I feel that Anned explains this perfectly in their response. "I think the story supplied by Jose is what makes this photograph a document – whether a family photograph documenting family history or a photograph which allows us to see an aspect of Spanish history. Without the date, the place, the personal knowledge it would be very much less reliable as a document."
If we look at what we have created, is a file, it's labeled a .JPG file (most of the time) but with the amount of descriptions that we are adding to it, is it that much different to a word document? Are we now making mini powerpoint/keynote presentations every time we post an image? No longer is an image enough, we have to add text, cropping and and usually a generous helping of filters. Is that in itself not a description of a document? Lets think about it like this, if I said to a viewer that I spent 30 minutes on an slide of a presentation, I added an image which I spent some time removing unwanted elements like blemishes, I added some text and I added a description to the slide and lastly added a look to the slide by applying a cross process filter to the overall slide. I then saved the slide and posted it to instagram, is it a photo or a document? I lean towards a document.
Another documentary filmed and directed by Gavin Searle.
A glimpse into the surreal world of all things fish in Japan. In a six weeks tip around the country and its islands, presenter Charles Rangeley-Wilson with his guide Nobuaki Koide go in search of what the facination the Japanese have with fish. From Yellow fin tuna to giant Koi costing in the region of 100 000 yen each. Its a documentary aimed at looking at fish and the way the Japanese see fish and how their view differ from the western world. Its not a documentary about conservation but more one about consumption. The Japanese for example has no problem with eating fish that is still wriggling around on their plate, neither do they have a problem with eating whale meat.
Looking at it critically the documentary shies away from any of the sustainability issues but I guess this is a look into the fascination with fish not a documentary about the conservation of fish and within that lies the distinction. By sticking to a "theme" and a direction it allows it to explore ideas and helps the viewer to look at it open-mindedly. The viewer is not asked to take a side, but to purely indulge in the differences, its left up to the viewer to decide if they agree with those points of view, which I think is an interesting way of presenting. By doing it this way makes the documentary feel less forced into a point of view.
BBC,. Fish! A Japanese Obsession. 2014. Web. 7 Apr. 2016.
Today I watched one of a three part documentary by director/cameraman Gavin Searle, called Welcome to Lagos.

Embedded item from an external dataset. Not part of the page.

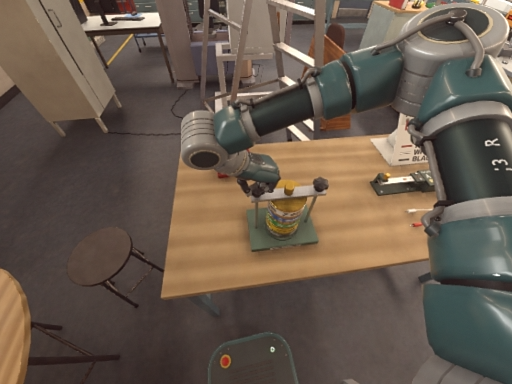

It was centred around a group of men and women who works as recyclers in the rubbish dumps in Lagos. Having immersed himself in the group Searle gets responses and access to the group that can only be obtained through trust. Spending time with the group the viewer gets an insight into the hardship and difficulty these men and woman face to make a living but through it we also see that these people are more positive and entrepreneurial than most of the people you and I know in our lives.

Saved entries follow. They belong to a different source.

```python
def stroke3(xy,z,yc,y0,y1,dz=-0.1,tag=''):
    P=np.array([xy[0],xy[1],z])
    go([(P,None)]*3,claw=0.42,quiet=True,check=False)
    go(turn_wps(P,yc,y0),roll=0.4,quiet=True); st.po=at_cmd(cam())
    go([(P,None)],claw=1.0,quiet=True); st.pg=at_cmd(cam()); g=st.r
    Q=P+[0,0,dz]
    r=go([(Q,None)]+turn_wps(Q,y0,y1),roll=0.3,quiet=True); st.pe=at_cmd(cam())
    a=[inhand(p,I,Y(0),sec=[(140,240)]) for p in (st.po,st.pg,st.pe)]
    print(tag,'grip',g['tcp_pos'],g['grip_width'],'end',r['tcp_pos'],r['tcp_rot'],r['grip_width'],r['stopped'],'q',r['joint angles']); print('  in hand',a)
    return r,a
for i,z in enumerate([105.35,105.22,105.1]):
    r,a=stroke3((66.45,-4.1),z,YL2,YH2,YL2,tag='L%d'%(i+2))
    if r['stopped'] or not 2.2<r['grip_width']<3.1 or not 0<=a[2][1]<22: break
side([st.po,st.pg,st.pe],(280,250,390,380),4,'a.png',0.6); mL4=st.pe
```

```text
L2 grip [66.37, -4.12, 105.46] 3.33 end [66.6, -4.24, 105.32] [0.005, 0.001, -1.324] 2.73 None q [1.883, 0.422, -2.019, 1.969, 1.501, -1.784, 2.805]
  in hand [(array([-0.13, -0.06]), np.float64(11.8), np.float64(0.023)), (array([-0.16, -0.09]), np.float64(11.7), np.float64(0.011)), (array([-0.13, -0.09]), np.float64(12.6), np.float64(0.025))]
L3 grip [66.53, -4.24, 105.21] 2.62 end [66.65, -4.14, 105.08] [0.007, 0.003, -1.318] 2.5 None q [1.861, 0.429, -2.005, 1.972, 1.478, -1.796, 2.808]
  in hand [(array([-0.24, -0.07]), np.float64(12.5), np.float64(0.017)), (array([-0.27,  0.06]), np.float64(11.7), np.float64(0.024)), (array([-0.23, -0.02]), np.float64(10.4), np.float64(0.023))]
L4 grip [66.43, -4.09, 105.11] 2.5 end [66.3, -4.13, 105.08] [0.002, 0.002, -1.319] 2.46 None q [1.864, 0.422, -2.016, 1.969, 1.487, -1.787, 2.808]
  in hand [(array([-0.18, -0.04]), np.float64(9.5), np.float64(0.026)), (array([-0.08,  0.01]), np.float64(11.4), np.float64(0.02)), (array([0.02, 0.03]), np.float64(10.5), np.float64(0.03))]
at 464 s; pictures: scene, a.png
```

As I said in my research on the history of photography I am going to try and stick to the 5 questions about photography to at least try and view each piece critically rather than at face value.
Who Took the Photograph?
The 3 part series was directed and filmed by Gavin Searle.

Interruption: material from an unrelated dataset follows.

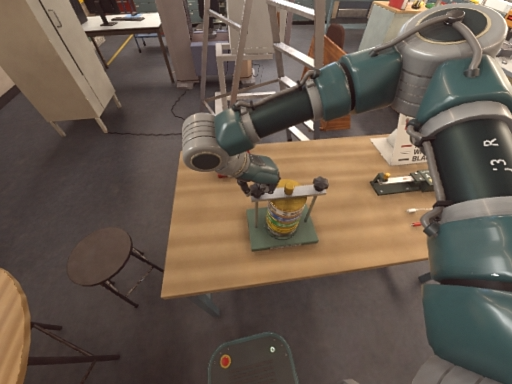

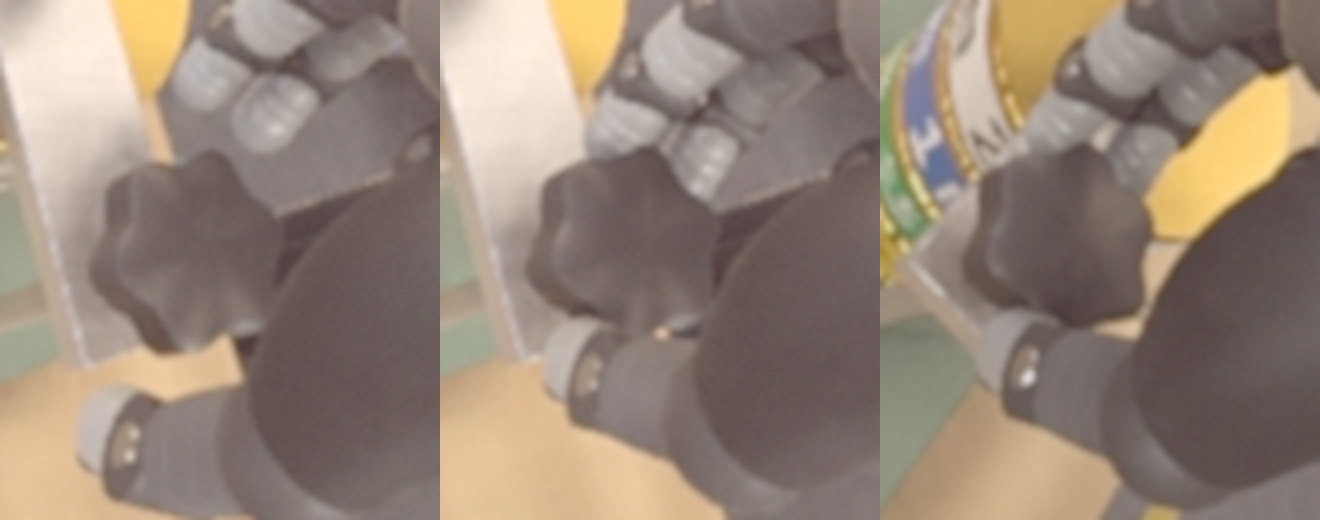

Why and For Whom Was the Photograph Taken?
It was a commission done for BBC Two to document the hardship and lives of the people in those situations.
How Was the Photograph Taken?
It was shot on a range of cameras, some were professional broadcast cameras and some of the footage were shot by the people themselves with cheaper hand held cameras.
What Can Companion Images Tell Us?
Watching two of the three documentaries has shown me that the essence of the films are the same and the positivity by the people are reflected in both.
How Was the Photograph Presented?
It was broadcast on BBC two and is distributed by the BBC. It has been uploaded to Vimeo.com too.
Was it skewed in a direction? It has to be, thats what documentary is all about, it's shot with one eye. Just like when we close one eye we lose depth perception, the same thing happens when one person directs and shoots a documentary there are bound to be an opinion, a point of view. For this one I feel it was probably the feel good factor and the positivity that Searle finds in each of the characters. But the truth is still that these people find themselves in dire situations, situations that would be very difficult to explain was it not for the film footage that puts you into that scene.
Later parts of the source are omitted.